Tout cela est évidement bien interprété. On imagine sans peine que toutes les personnes impliquées dans ces récréations se sont fait plaisirs. Il y a plein de bonnes choses. On peut citer les relectures réussies du Madman Osbourne ('Over the Mountain' avec Andrew Freeman de Last In Line), de Judas Priest (la vitaminée 'Freewheel Burning'), de Cheap Trick (l’énergique 'Auf Wiedersehen' avec l’escogriffe Al Jourgensen de Ministry), ou de Sweet ('Sweet FA' avec Todd Kearns, le bassiste conspirateur du chapeauté Slash qui vient ici pousser la chansonnette). On passe aussi un très chouette moment à l’écoute des classiques revisités d’Ac/dc ('Riff Raff' avec Jason McMaster de Dangerous Toys) et de Queen (la version métallisée de 'Sheer Heart Attack' en compagnie de miss Doro). Il est rigolo de noter que certains musiciens qui apparaissaient sur les compos originelles sont ici revenus s’éclater avec la bande à Dave (Russ Parrish sur le 'Nailed To The Gun' de Fight, Eddie Ojeda sur le 'Tear It Loose' de Twisted Sister).

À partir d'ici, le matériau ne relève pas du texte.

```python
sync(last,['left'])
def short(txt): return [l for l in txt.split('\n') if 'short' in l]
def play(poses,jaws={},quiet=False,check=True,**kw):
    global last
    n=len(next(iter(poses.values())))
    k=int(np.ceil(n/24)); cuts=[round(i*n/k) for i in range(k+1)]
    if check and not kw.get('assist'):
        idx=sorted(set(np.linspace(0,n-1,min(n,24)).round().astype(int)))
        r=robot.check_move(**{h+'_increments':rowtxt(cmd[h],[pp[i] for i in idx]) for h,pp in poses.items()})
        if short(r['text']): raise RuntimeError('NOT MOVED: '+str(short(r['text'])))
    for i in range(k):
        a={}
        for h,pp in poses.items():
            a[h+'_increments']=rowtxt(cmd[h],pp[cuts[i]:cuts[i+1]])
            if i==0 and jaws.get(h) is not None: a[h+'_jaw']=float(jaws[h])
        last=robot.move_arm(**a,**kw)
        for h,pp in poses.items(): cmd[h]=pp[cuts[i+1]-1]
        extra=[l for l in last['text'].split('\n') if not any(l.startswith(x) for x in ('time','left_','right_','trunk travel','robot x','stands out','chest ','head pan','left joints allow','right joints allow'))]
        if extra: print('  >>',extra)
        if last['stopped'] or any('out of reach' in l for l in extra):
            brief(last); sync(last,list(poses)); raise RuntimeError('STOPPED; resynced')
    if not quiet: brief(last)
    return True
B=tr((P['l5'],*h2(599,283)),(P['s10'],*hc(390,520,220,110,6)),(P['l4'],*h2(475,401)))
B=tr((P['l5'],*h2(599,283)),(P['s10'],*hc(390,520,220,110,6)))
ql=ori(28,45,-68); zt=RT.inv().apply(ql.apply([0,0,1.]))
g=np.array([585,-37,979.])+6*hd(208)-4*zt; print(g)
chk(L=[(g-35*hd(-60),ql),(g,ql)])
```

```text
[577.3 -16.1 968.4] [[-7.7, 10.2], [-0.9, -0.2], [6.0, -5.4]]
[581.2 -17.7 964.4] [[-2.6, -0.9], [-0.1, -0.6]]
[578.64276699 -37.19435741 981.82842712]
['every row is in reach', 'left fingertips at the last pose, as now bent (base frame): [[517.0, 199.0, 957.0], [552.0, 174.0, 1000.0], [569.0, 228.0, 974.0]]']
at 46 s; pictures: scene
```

Au milieu de toutes ces plages relevées, ce sont glissées deux surprenantes et inattendues ballades ('Love Hurts' de Nazareth originellement perpétrée par les Everly Brothers, 'Beth' de Kiss ici aux arrangements piano et cordes) et une (la seule) compo originale d'Ellefson & cie ('Downed'). Reconnaissons en cela la volonté de varier les genres avec quelques grands écarts d’univers et de styles.

Avec ce « No Cover », Ellefson et ses pointures musicos ne réinventent pas la roue. Ce n’était clairement pas le but recherché. Cette collection de reprises a été conçue pour rendre hommage, (se) faire plaisir et nous faire patienter jusqu’au prochain méfait. En cela, le contrat est amplement remplit.